Часть 3
19 сентября 2021 г., 22:58
Позже Валентин Загорский удивлялся, как могло получиться, что в нем еще оставалось достаточно наивности или глупости, чтобы поверить — худшее позади. Наверное, заразился от Рэма дурацким оптимизмом и верой в самую лучшую в мире страну. Справедливость восторжествовала, и жизнь пойдет по-старому. Он так сильно в это верил, сейчас и вспоминать смешно.
После возвращения в Ленинград, переступив порог старой квартиры, сказал себе: прошлое в прошлом. Он и папа будут жить дальше, и жить хорошо!
И постарался вычеркнуть из памяти пережитое зимой сорокового.
Арест отца, смерть мамы, страшное жуткое одиночество в пустой квартире, мерзкое, но спасительное предложение Шефера, побег, въевшийся под кожу страх и злость на окружающих.
А вместе с этим старательно забывал и другое. Другого.
Оказавшись дома, Валька как-то легко не то чтобы забыл, нет… перевел все, что было между ним и Рэмом в разряд ничего не значащего, ну было и было!

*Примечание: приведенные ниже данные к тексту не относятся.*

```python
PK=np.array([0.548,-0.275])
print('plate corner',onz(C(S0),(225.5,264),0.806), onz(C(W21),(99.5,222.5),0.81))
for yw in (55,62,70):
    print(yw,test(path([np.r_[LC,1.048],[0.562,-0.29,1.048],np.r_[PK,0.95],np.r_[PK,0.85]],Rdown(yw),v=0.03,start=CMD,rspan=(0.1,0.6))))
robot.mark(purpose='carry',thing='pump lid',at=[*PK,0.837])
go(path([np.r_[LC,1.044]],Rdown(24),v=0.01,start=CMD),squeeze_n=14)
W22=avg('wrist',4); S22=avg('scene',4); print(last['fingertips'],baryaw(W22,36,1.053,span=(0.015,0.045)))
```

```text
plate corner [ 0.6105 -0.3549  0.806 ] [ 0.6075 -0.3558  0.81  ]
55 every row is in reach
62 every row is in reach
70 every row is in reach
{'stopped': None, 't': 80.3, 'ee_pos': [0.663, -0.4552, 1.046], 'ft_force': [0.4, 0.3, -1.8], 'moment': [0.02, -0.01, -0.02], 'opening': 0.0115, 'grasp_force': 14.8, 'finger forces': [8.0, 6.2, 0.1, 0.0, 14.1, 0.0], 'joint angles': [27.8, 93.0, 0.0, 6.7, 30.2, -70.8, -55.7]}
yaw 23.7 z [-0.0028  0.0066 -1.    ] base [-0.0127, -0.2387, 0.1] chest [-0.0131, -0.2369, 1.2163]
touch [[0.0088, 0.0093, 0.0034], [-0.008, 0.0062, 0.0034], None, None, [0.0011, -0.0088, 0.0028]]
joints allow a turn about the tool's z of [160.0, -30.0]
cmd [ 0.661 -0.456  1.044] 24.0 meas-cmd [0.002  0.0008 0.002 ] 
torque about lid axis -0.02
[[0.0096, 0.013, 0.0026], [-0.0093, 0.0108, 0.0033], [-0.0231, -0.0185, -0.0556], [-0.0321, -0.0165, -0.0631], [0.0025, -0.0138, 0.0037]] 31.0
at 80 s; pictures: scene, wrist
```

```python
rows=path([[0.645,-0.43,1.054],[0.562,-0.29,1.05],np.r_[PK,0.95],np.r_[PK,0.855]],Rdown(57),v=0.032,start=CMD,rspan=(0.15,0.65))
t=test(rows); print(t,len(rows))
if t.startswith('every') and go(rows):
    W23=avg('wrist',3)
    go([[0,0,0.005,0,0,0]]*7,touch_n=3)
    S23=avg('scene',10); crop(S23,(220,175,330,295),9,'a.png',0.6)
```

В ленинградской квартире, среди привычных вещей все произошедшее казалось просто страшным сном, а Рэм и его чувства нелепыми и смешными.
Рэм… Неловкий, грубоватый, не обладающий и долей той особенной ленинградской утонченности, присущей их знакомым. Рэм, не имеющий никакого представления о театре и балете. Рэм, не знающий ни слова по-французски.
Рэм, которого и представить было одновременно и смешно и даже стыдно в его ленинградской компании.
Глупый Валька тогда еще не понял, что никакой компании у него больше нет. Он настолько позволил себе поверить в то, что все наконец-то хорошо, что даже удивился, когда в театре его встретили не радостными возгласами и объятиями, а тяжелым неловким молчанием. В глаза ему никто не смотрел, здоровались, отводили взгляд.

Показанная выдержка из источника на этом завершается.